Os pilotos têm de ser resilientes; precisam de ter uma mentalidade de “água nas costas”, porque há muitas forças externas que podem corroer a nossa confiança e crença”, diz Chris.

“É o mesmo para nós, engenheiros de corrida: Tenho tendência para evitar as redes sociais e mal vejo as notícias da F1 para me proteger das pressões externas.

“Isto tem-se tornado cada vez mais frequente nos últimos anos”, acrescenta Ben. “As pessoas dissecam um evento sem todos os factos, sem compreender o contexto.”

A viagem, não o destino

A concentração no resultado ou no desfecho da corrida mais recente pode, com demasiada frequência, toldar o panorama geral. A Fórmula 1 é inerentemente orientada para os resultados, mas Ben e Chris concordam que o resultado é apenas parte da história e que o que importa é como se chega lá – o processo – à medida que continuamos a nossa viagem para construir uma equipa vencedora de corridas: “Não é possível fazer bem o nosso trabalho se só estivermos interessados em subir ao pódio, ganhar uma corrida ou um campeonato”, afirma Ben.

“Quer tenhamos um bom fim de semana ou um mau fim de semana, o trabalho a seguir é o mesmo”, acrescenta Chris. “Independentemente do resultado, continuamos a analisar todas as decisões e a ver onde podemos melhorar. Há uma motivação constante.
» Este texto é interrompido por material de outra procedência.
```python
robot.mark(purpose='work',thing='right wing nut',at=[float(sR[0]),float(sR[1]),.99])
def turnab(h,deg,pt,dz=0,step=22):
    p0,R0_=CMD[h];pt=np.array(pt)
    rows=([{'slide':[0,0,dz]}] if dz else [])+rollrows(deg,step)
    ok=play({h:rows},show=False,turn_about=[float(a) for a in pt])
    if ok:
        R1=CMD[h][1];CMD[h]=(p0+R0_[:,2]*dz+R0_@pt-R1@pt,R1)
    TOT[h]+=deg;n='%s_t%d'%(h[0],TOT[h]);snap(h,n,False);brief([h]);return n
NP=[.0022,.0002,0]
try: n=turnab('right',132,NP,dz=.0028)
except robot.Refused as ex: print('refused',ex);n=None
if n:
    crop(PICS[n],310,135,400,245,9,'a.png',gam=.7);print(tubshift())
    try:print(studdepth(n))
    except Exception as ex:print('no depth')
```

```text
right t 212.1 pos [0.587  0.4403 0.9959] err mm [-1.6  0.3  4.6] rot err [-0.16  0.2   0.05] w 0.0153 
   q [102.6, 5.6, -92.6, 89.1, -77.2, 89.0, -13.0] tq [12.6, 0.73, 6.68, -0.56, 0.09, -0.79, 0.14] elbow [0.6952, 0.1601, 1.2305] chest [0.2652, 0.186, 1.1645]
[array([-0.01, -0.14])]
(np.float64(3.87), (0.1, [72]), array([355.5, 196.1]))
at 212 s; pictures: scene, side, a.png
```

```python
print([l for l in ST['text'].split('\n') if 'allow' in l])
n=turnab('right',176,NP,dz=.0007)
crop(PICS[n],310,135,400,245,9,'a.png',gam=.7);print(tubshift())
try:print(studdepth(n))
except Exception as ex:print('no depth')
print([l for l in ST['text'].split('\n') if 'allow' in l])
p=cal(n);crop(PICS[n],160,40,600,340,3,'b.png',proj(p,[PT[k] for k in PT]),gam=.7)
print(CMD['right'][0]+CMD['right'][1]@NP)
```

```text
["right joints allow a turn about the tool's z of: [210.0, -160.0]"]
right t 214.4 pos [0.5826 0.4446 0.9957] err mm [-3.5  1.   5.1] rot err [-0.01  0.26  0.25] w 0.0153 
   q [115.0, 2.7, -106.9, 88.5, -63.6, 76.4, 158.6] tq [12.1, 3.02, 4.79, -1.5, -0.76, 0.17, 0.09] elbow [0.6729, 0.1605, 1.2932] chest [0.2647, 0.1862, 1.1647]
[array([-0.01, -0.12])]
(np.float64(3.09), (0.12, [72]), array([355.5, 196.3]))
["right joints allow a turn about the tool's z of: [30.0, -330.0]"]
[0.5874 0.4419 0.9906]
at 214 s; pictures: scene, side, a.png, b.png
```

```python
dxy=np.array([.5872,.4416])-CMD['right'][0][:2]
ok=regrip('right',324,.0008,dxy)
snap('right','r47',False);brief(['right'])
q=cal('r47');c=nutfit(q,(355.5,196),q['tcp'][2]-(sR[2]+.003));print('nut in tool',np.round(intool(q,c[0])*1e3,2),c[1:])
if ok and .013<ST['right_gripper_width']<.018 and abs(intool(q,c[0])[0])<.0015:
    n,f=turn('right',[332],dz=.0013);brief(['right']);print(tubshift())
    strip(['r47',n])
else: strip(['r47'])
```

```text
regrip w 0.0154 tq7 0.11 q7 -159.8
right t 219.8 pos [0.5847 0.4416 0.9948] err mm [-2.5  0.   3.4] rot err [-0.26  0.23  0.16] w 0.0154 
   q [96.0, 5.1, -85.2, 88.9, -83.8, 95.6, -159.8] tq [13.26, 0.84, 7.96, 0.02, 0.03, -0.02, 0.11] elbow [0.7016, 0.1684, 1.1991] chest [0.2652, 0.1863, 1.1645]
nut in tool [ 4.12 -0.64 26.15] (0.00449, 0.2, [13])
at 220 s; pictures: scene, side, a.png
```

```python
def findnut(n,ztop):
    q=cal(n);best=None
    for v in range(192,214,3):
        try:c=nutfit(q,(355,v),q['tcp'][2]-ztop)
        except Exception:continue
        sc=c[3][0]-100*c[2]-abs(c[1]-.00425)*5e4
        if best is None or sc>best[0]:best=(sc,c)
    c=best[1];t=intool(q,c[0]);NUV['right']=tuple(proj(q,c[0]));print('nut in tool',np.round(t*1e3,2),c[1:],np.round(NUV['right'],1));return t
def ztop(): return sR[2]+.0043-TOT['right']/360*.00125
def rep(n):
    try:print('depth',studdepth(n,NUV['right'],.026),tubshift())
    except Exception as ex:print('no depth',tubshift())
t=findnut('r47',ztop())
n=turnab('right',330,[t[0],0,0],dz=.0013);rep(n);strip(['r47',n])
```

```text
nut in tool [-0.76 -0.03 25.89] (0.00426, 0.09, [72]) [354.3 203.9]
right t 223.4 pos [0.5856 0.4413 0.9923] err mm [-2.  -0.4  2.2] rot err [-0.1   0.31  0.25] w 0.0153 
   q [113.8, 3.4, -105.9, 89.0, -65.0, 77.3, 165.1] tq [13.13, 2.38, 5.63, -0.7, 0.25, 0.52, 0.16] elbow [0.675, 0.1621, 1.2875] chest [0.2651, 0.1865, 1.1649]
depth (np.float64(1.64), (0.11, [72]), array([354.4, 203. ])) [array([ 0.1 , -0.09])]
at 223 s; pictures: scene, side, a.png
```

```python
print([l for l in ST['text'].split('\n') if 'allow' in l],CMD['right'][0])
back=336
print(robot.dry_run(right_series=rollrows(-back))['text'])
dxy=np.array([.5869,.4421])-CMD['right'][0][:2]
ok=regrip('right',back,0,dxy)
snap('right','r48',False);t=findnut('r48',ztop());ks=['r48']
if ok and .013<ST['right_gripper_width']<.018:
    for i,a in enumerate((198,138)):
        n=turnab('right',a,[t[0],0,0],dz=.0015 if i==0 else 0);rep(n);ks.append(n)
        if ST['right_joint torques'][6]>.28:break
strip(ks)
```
Queremos sempre mais, queremos sempre encontrar formas de melhorar e sermos melhores – é isso que nos faz avançar, em vez de querermos apenas ganhar uma corrida ou um campeonato.”

“Ganhei campeonatos noutras categorias e espero fazer o mesmo na F1, mas se pensas que ganhar um campeonato te vai mudar fundamentalmente como pessoa ou mudar a tua vida, então não é esse o caso”, diz Ben.

“Ganhar um campeonato não vai ser a última peça do puzzle que nos realiza como seres humanos. Não é assim que funciona. O que importa é o processo – a viagem para chegar a esse ponto – e a forma como desempenhamos o nosso papel ao ajudar o piloto e a equipa a concretizar a sua ambição.”